第13話 勇者メシと魔王グルメ

 今日は課長の裏の姿とバトルして、いつも以上に疲れたわね。

 夕食作るの面倒だなと思いながら帰宅する。


「莉子さんおかえり、今日の夕食は何かな?」

「莉子殿、今日も我の為に料理を作るがいい」


 帰宅早々にアレクシスと晦冥かいめいの二人に夕食をせがまれて苛立つ。

 私は仕事して帰って来たばかりなのよ!


「仕事してないんだから、たまには二人で夕食作ってよ! 私は仕事で疲れてるんだから!」

「御免なさい莉子さん。

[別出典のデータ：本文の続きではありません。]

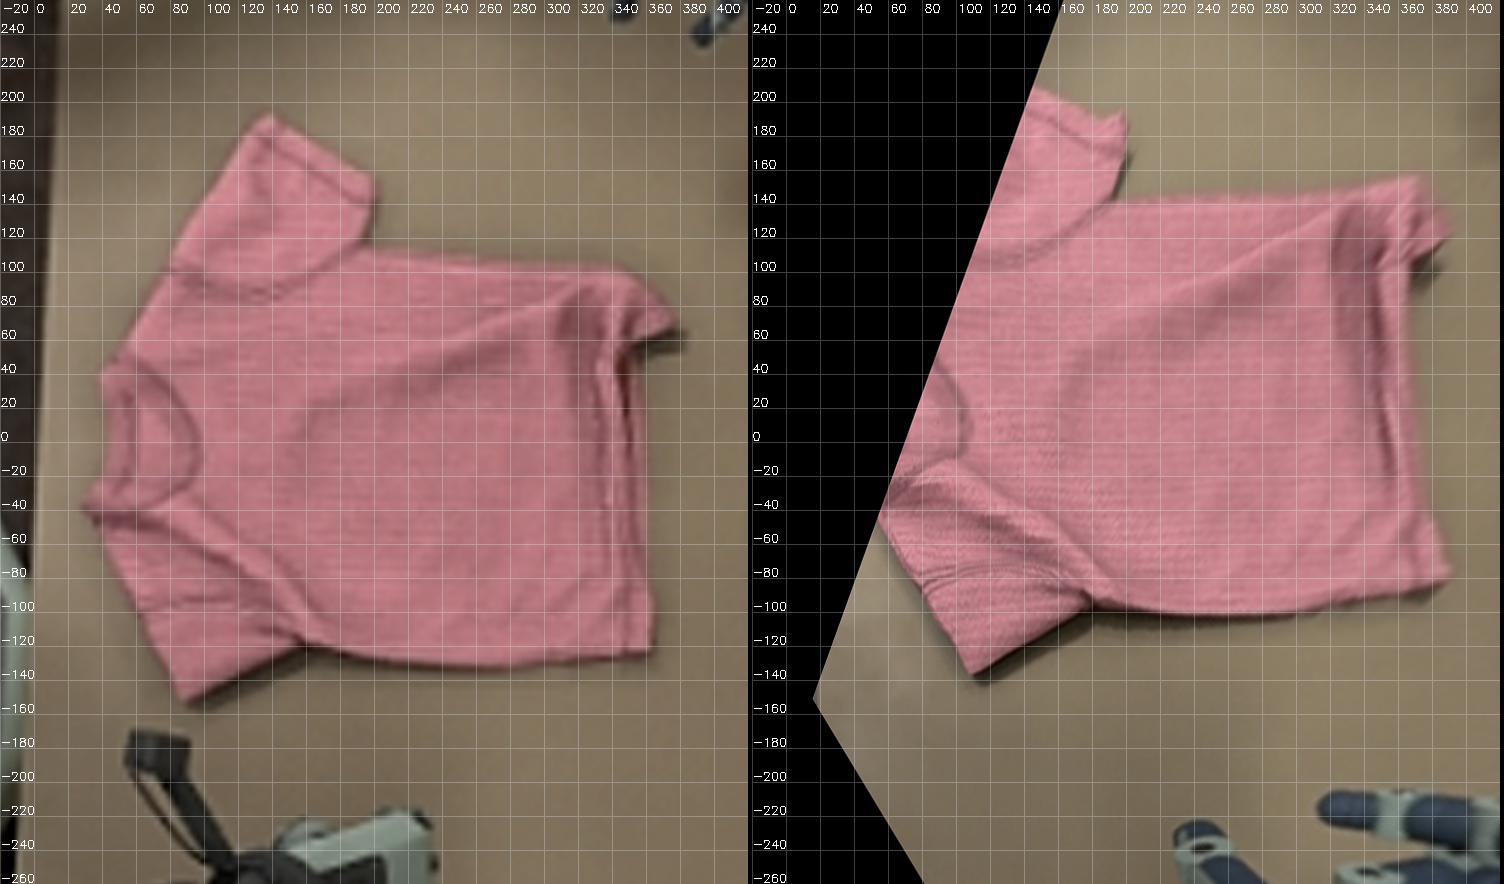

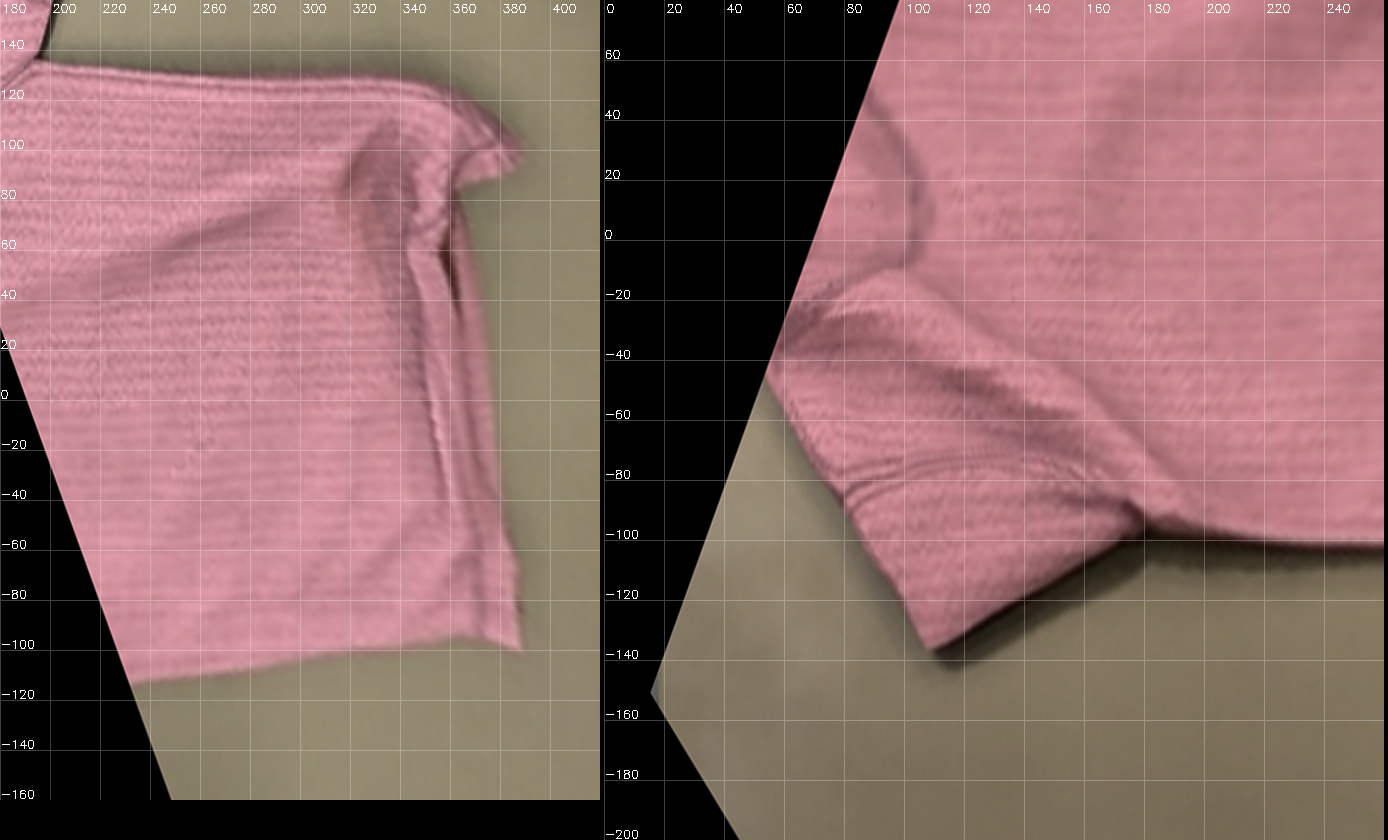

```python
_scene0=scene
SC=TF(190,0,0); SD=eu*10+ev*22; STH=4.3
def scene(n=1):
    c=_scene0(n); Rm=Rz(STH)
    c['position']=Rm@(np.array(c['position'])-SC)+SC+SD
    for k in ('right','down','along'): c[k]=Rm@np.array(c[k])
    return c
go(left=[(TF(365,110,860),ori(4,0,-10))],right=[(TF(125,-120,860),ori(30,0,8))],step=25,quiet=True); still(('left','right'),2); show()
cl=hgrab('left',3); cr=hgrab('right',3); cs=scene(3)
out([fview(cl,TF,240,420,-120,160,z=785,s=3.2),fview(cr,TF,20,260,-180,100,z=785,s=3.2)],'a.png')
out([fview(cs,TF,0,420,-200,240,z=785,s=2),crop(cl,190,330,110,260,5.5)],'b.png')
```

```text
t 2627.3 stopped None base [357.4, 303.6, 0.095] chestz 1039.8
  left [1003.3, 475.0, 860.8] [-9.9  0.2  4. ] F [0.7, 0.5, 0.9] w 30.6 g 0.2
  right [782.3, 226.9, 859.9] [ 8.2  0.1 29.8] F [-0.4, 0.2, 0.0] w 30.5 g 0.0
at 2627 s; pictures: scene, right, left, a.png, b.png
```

気を使うべきでした。勇者として今夜の食事を作って見せます」

「我に料理を望むか……我が魔力に不可能はない。魔王の力を見せてやろう!」


 そう言って、二人は食材の買い出しに行った。

 二人共素直なのね。

 苛立たず、素直に手伝って欲しいって言えばよかったな。

 反省しながら、二人の夕食が完成するのを待つことにした。


 *


「な、何なの……コレ?」


 目の前に置かれたアレクシスの料理を見て絶句する。


「何なのって、莉子さんは驚いた振りが上手いなぁ。食事に決まってるでしょう」

「汚泥の中に魚が浮いてる様に見えるのだけど……なんて名前の料理なの? アレクシスの故郷の料理?」

「この世界で習った料理ですよ。『馬炒って鰯タル泥美味いって言わしたるでぃ』です」

「そんな料理存在しないわよ!」

「えっ、そうなんですか? 佐藤さんに疲れてるなら馬肉が良いと聞いたので炒ってみました。あと、鈴木さんからおすそ分けでイワシを頂いたのでタルタルソースに漬けたんですよ。更に、食欲がわくように女性が好きな泥パックみたいな外観にしたコダワリの一品。みんなの力を一つにした勇者の料理です!」


 みんなの力を一つにか……そういうのは魔王との最終決戦だけにしておいてよ!

 無駄に食材を集結させてどうするのよ?

 戦士と魔法使いは連携出来るけど、馬肉とイワシは連携しないわよ!!


「アレクシス……お腹空いてるみたいだから先に食べて」

「うん、お腹空いたからお先に、ボォゲッ」


 アレクシスが変な声を出したが、忘れて晦冥かいめいの料理に期待しよう。


晦冥かいめいは大丈夫よね」

「無論だ。我が雷の魔力で『いんたぁねっと』とやらに接続して調べた家庭料理……カレーライスだ!」


 流石、出来る大人ね。出てきたのは、どう見ても普通のカレー。

 やれば出来るじゃない! さっそく一口食べる。


「ぼぉえっ、何この味! これの何処がカレーなのよ」

「何故だ?! どう見ても正しい外観だろう?」


 正しい外観? その通りよ。

 でも見た目はカレーでも味が違う。


「何なのよこの甘いルーは? あとコレ、お米じゃないよね?」

「甘いカレーもあるだろう? それに米とはなんだ?」

「甘さの質が違うのよ! 一体何を入れたの? それにお米も知らずに、何でカレーを作ろうと思ったのよ!」

「これでは駄目だったのか」


 晦冥かいめいが手にしているのはカボチャ。

 色だけでカボチャを使ったのね……


「ハイハイ、手に持ってるのはカボチャね。色は似てるけどカレールーじゃないわよ。このお米もどきは団子ね。よく細かく粒上に出来たわね」

「凄いだろ?」

「凄い不味かったわよ! 全部自分で食べなさい」


 晦冥かいめいが一人でカレーの様な物を不味そうに食べ始めた。

 二人に料理を任せるのは難しいようね。